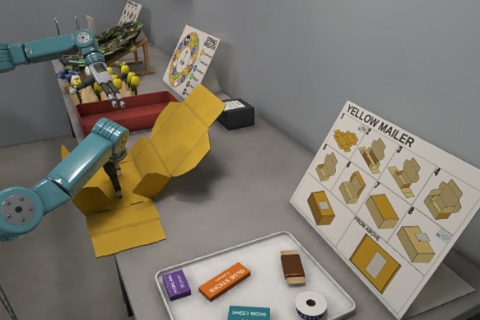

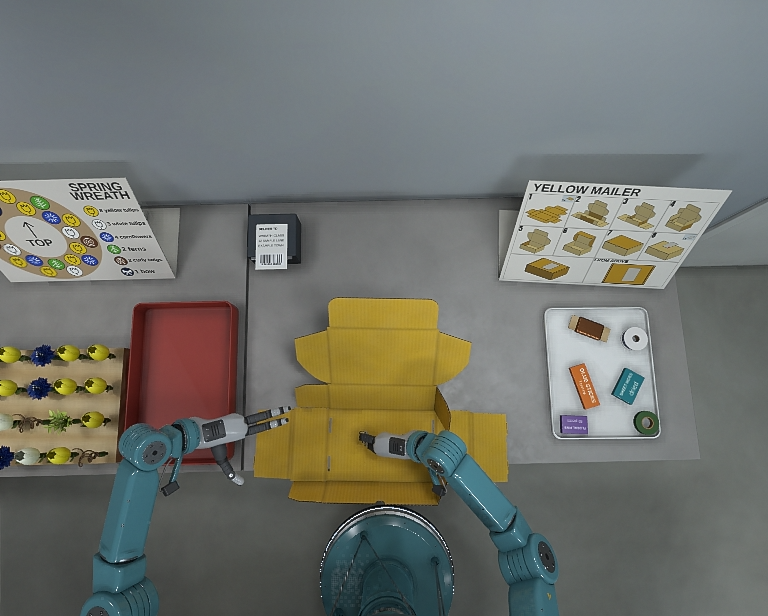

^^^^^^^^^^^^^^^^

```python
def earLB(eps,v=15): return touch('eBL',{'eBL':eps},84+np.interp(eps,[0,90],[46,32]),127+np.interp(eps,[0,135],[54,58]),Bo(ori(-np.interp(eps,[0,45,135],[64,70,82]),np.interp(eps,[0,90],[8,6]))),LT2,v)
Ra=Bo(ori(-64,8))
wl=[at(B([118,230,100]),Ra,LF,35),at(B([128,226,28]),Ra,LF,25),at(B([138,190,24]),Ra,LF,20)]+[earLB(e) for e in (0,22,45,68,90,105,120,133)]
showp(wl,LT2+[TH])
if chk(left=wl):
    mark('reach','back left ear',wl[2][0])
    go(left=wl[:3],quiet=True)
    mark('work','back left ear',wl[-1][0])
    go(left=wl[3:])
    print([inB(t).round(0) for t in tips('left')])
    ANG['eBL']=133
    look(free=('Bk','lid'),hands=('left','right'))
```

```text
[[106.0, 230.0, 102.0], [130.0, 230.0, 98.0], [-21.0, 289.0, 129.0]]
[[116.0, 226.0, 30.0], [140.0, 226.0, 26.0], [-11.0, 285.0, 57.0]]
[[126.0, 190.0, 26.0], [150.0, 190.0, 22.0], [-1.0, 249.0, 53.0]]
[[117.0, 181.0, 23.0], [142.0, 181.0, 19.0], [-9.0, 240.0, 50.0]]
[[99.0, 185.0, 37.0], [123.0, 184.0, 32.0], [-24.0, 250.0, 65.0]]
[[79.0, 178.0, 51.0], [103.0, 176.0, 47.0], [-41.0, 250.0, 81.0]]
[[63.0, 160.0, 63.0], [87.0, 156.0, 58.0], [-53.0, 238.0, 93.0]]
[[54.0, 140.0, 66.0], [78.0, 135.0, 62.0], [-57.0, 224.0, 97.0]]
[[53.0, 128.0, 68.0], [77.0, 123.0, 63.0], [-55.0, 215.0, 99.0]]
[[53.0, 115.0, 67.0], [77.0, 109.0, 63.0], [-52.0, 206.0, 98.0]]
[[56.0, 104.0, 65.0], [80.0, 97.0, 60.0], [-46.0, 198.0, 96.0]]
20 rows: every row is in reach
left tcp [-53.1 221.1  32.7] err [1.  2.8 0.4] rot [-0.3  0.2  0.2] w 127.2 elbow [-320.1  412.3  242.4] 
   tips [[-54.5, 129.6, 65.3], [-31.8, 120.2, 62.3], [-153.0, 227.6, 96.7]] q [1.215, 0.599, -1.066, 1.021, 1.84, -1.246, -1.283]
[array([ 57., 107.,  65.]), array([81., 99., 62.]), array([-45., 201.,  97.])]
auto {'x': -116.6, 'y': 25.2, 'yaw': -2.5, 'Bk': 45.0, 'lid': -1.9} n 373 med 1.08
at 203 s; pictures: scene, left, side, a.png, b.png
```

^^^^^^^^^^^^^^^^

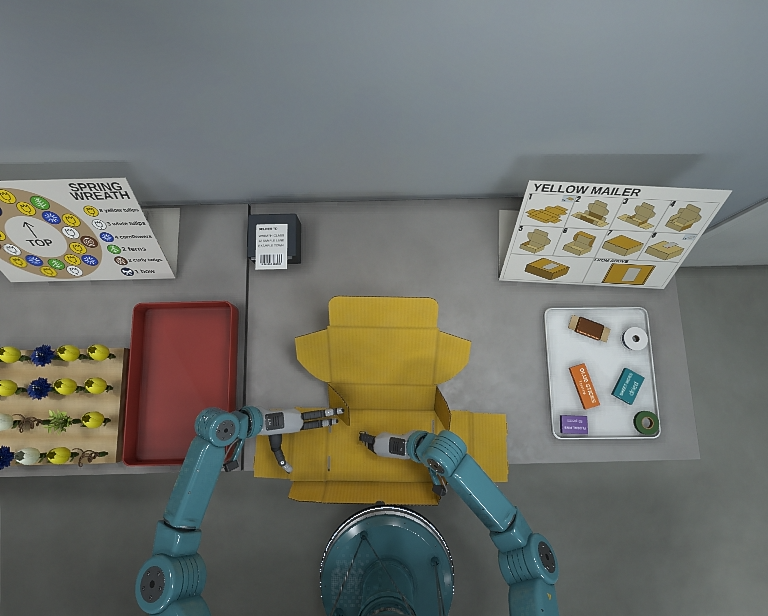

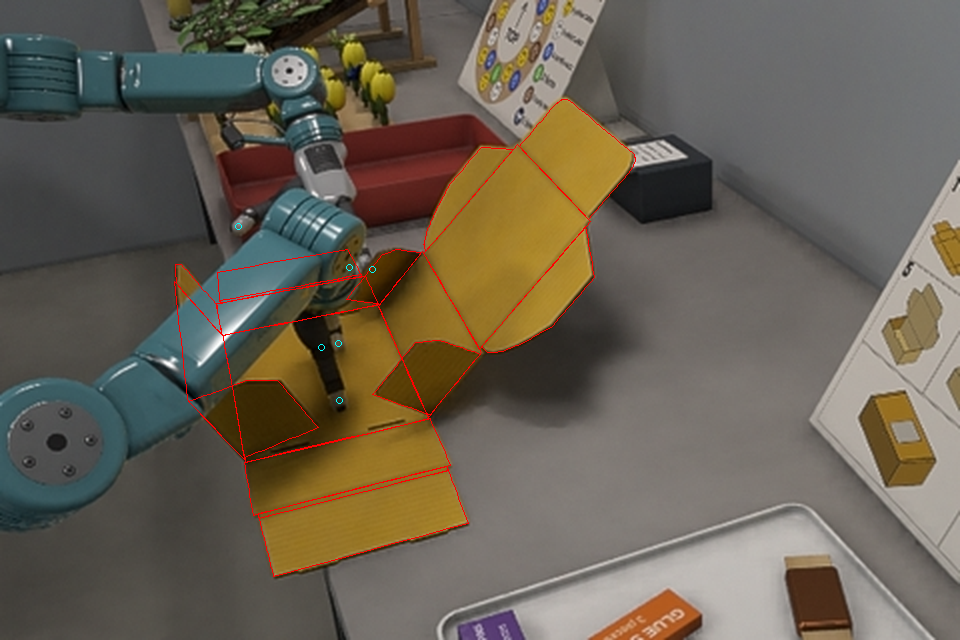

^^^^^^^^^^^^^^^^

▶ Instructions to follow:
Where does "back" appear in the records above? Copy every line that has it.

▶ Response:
    mark('reach','back left ear',wl[2][0])
    mark('work','back left ear',wl[-1][0])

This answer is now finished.